Umfassendes Soros-Netzwerk

Unzählige andere wohlklingende NGO´s sind von diesem Soros-Netzwerk unterwandert. So wurde der österreichische Leiter der Europäischen Stabilitätsinitiative (ESI), Knaus, als Lobbyist in Sachen Soros-Flüchtlingsplan enttarnt. ( Magyar Nemzet)

Faktum ist: Die ESI wird finanziert durch die Open-Society-Foundations (OSF) von Soros. Diese betreibt Lobbying gegen Ungarn und für die Flüchtlingsagenda. Faktum ist außerdem: Soros‘ „Open Society Foundation“ unterstützt u.a. auch das „Netzwerk investigativer Journalisten“.

Orban: „Nur Liberale sind in den Augen der Globalisten Demokraten“

Orban freilich kann aber mittlerweile nach 4‑maligem Erringen einer 2/3‑Mehrheit – als Karawanenführer – die bellende NGO-Hundemeute hoffnungslos am Rande des innenpolitischen Diskurses  zurückgelassen.

„Die Herren der globalistischen Politik (…) verkündeten: Wenn in irgendeinem Land nicht die Liberalen die Wahlen gewinnen, dann gibt es dort keine Demokratie mehr. Sie verkünden, dass das Volk eine Gefahr für die Demokratie darstellt.“ (Orban : „Rede zur Lage der Nation“, 2018)

Double-Measures

Im Demokratie-Rankings-Bericht „Nations in Transit“ wird nämlich über die Slowakei ziemlich voreingenommen berichtet. Denn „anstelle von Analysen erhält man praktisch nur Agitprop-Material. Alles verläuft nach dem alt bekannten Propagandamuster: „Wenn deine Freunde in der Regierung sind, geht es dem Land gut. Wenn deine Freunde nicht an der Macht sind, geht es einem Land nicht gut. Dann ist alles, was sie tun, nicht gut genug,“, so Andrej Nosko (Ex-Direktor der Soros-Foundations im Zusammenhang mit dem FH) (MagyarNemzet)

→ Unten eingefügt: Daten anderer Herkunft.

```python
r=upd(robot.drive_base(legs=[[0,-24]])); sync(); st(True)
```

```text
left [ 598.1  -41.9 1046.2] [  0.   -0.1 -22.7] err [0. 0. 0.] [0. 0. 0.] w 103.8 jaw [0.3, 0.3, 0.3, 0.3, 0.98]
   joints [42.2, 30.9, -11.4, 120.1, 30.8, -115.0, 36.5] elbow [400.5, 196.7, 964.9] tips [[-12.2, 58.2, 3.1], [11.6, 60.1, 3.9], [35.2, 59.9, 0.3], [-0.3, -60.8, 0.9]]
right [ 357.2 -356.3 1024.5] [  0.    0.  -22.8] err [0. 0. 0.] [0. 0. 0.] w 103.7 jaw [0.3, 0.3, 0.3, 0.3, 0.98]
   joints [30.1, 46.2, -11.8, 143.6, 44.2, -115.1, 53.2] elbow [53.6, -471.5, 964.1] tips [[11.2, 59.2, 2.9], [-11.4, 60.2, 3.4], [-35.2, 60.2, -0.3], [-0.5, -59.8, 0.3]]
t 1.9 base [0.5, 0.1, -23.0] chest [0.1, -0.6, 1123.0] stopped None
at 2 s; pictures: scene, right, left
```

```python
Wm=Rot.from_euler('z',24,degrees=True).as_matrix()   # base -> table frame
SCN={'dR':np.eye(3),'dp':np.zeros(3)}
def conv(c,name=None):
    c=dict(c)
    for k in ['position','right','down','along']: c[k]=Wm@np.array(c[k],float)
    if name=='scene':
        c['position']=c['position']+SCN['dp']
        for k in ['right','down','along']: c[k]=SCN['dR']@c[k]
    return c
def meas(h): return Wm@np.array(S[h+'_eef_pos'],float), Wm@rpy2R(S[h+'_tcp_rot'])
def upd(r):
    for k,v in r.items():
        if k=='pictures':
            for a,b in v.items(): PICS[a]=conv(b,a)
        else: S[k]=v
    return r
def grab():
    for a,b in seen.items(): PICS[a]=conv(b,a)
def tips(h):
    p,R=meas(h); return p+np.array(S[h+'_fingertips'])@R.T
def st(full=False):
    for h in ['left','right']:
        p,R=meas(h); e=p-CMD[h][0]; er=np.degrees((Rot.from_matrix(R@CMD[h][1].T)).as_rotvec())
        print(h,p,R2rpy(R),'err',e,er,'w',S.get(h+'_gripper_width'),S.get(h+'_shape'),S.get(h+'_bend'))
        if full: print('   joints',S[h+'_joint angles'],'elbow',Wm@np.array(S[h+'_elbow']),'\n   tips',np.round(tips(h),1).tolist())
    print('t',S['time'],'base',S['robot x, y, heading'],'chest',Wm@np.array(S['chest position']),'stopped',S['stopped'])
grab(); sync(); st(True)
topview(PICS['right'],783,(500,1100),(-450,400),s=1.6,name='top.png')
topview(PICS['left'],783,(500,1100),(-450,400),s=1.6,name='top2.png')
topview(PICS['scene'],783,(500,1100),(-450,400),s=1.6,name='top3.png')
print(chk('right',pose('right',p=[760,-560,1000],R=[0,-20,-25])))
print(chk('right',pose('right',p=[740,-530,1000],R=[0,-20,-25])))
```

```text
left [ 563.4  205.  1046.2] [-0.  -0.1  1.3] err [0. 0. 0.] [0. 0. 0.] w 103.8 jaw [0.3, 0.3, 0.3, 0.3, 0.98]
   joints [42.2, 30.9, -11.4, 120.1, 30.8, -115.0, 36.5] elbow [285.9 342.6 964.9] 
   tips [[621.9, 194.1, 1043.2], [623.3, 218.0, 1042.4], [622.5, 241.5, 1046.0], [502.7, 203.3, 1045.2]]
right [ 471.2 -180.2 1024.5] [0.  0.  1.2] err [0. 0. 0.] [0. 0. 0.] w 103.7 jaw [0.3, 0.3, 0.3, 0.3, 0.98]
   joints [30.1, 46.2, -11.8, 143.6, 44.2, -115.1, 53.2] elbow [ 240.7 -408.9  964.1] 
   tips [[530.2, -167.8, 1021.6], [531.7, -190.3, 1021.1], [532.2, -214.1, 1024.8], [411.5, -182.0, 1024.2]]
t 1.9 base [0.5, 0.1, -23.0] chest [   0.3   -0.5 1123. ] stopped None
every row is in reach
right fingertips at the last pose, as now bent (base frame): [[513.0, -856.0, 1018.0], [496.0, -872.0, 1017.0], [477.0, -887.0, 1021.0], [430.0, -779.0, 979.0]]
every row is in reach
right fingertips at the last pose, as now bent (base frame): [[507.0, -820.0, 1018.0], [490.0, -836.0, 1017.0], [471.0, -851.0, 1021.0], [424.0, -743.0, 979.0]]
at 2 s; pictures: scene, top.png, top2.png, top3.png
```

Breites Soros-Medien-Syndikat in ungarischen Medien

Außerdem hat Magyar Nemzet nachgewiesen…: Soros-NGOs missbrauchen die unvollständigen Ungarisch-Sprachkenntnisse ausländischer Journalisten und stellen ihnen voreingenommene, minderwertige Sekundärquellen zur Verfügung: Aus denen dann in der internationalen Presse über Ungarn verzerrt berichtet und alles nach dem einseitigen Geschmack von Menschenrechts-NGO´s präsentiert wird. Darüber hinaus unterhalten Soros-NGOs aber auch umfangreiche Verbindungen zu vielen linksliberalen Mainstream-Medien in Europa (wie BBC, Politico und Financial Times) (UM berichtete: „Lügenpresse gegen Ungarn“)

Und auch in Ungarn selbst werden viele Medien direkt von Soros-Fonds bezahlt, und von Soros-Leuten kontrolliert (Magyar Jeti Zrt., 444.hu, die Wochenzeitung Magyar Orange, Átlátszó.hu, Direkt 36, Tilos Radio sowie Lokalzeitungen). Dazu  gehört auch der „Media Development Investment Fund“ (MDIF). Diese Organisation finanziert den Betrieb von 444.hu, und der Fonds wird durch Soros „Open Society Foundations“´finanziert."